Farmworkers are unquestionably one of the state’s most vulnerable populations.

Bringing the vaccine to the community

Dignity Health has been a pioneer in leading community-based efforts to vaccinate California’s farmworkers. The system recognizes that the best way to get these essential workers their shots and reduce their risk of contracting the virus is to go to the fields.

Herman Varela, community health educator at Dignity Health’s Woodland Memorial Hospital, is a former farmworker who now dedicates his career to protecting the health of this population. “They are essential,” said Varela. “Whereas before, a lot of times, we don’t even pay attention to them. But now, they are essential. They are out there and are exposed to this.”

Varela and others at Woodland Memorial partnered with Yolo County and Durst Organic Growers to offer multiple rounds of free on-site COVID-19 tests to local farmworkers. The hospital and county partnered again, starting in February, to deliver first-round doses of the COVID-19 vaccine to area farmworkers.

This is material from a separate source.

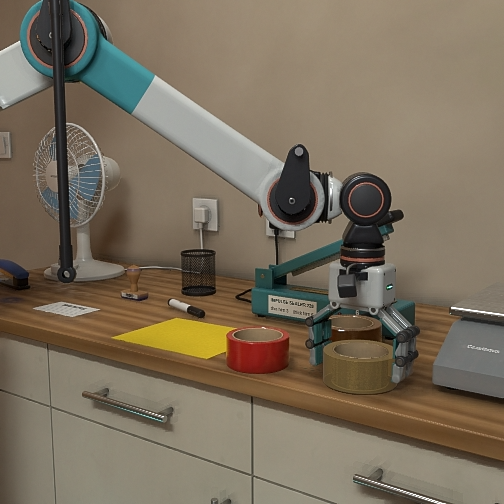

And Woodland Memorial is not the only hospital in the system actively working to protect this high-risk group. Dignity Health’s Dominican Hospital, which serves Santa Cruz County and the Monterey Bay region, partnered with the Santa Cruz County Farm Bureau’s COVID-19 task force and the California Strawberry Commission to host a two-day vaccination clinic for farmworkers in that area. This event also occurred in February.

For decades, Dignity Health has advocated for the health and equity of every Californian, including those that come to us from other countries. This pandemic has highlighted gross inequities among our communities, particularly around access to quality health care. It’s our duty and privilege to fill these gaps and deliver much-needed care.